Speaking to these parents gives me pause to ask: what have I, as a fellow Catholic, done to help them and their children? What can we as a Church community do better to help invite fallen away Catholics back to the Church?

To begin, I would invite individuals to read Brandon Vogt’s book “Return,” where he discusses how families can work to bring their children back to the Church. For now, I will simply say that as Catholics we can begin by evaluating how we support parents and families. 

Do we invite parents to take on their role as the primary catechists of the faith? 

Do we help parents know how to share and witness to the faith at home? 

Are our parish programs and ministries family-focused or make it easy for parents to be involved?

Do we speak to the challenges of parenting and aid parents to navigate these challenges through faith?

Do we pray for them?

And as parents, we how do we bring our children up to live the two greatest Commandments: that we must love God above all things and our neighbor as ourselves. (Mt 22:37-38)

Do we go to Mass each Sunday and pray at home?

Do we speak about Jesus as Someone we can truly know and have a relationship with?

Do we show how to serve one another at home?

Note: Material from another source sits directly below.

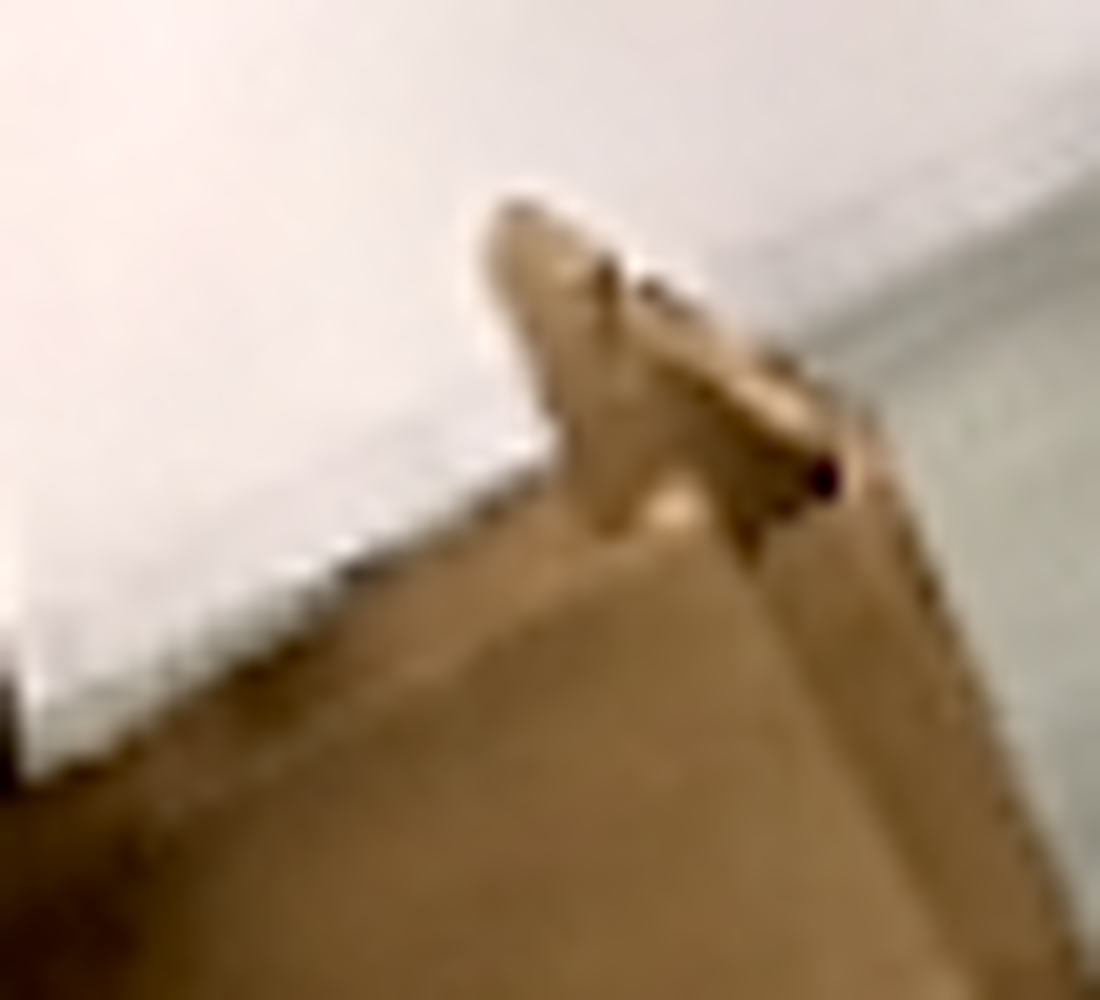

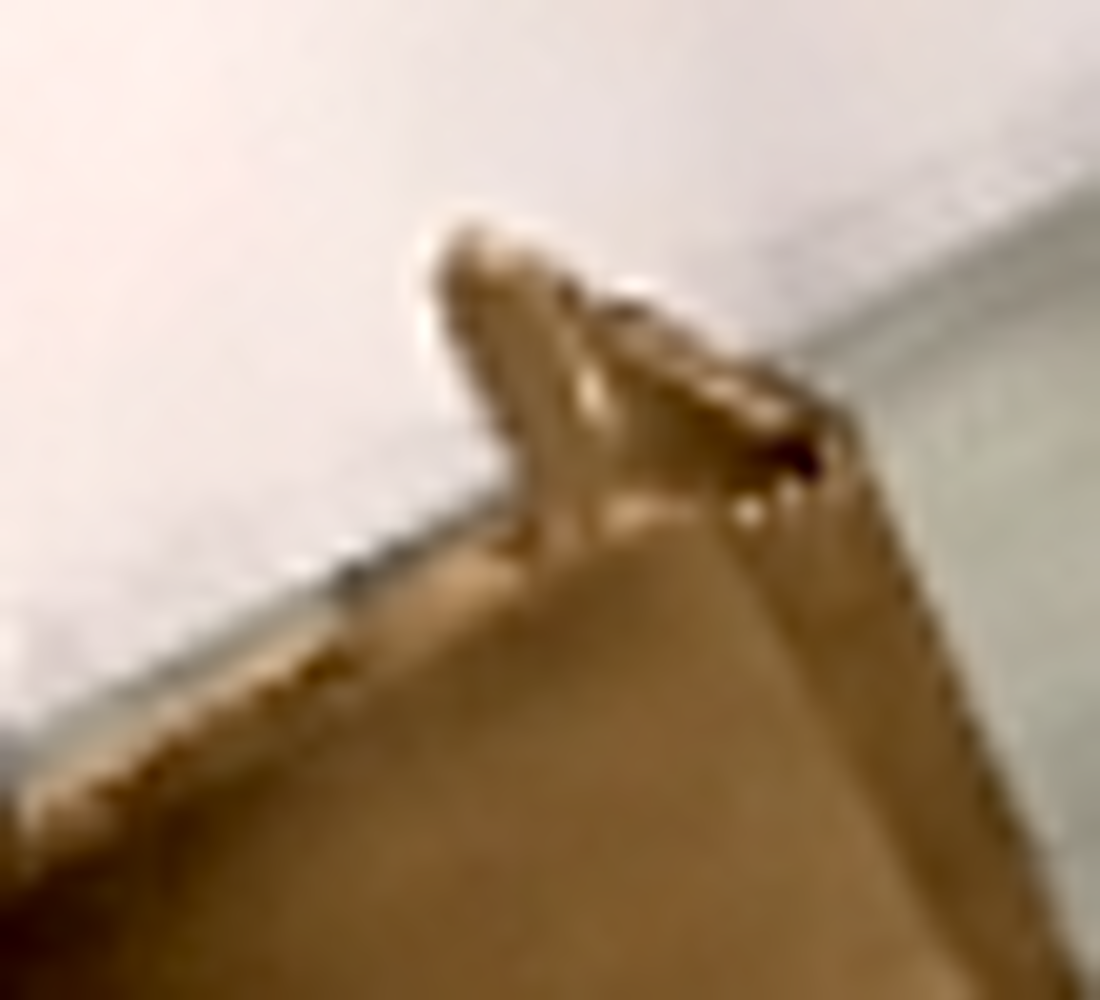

Do we live the Church’s teachings and show our children how to do the same?

Do we practice forgiving and asking for forgiveness, and model this by going to Confession?

I share these questions as they are ones I ask of myself. In particular, I am looking to improve on asking for forgiveness and explaining to my son why I go to Confession. After all, the confessional is where we are healed. That is a great thing for people to know even at a young age!

In this month of May, let us pray to Jesus’ parents — our Blessed Mother Mary and St. Joseph the Worker — to intercede together for us to their Divine Son to help us witness and share the faith with our children. And remember, as Venerable Father Patrick Peyton taught, the family that prays together, stays together!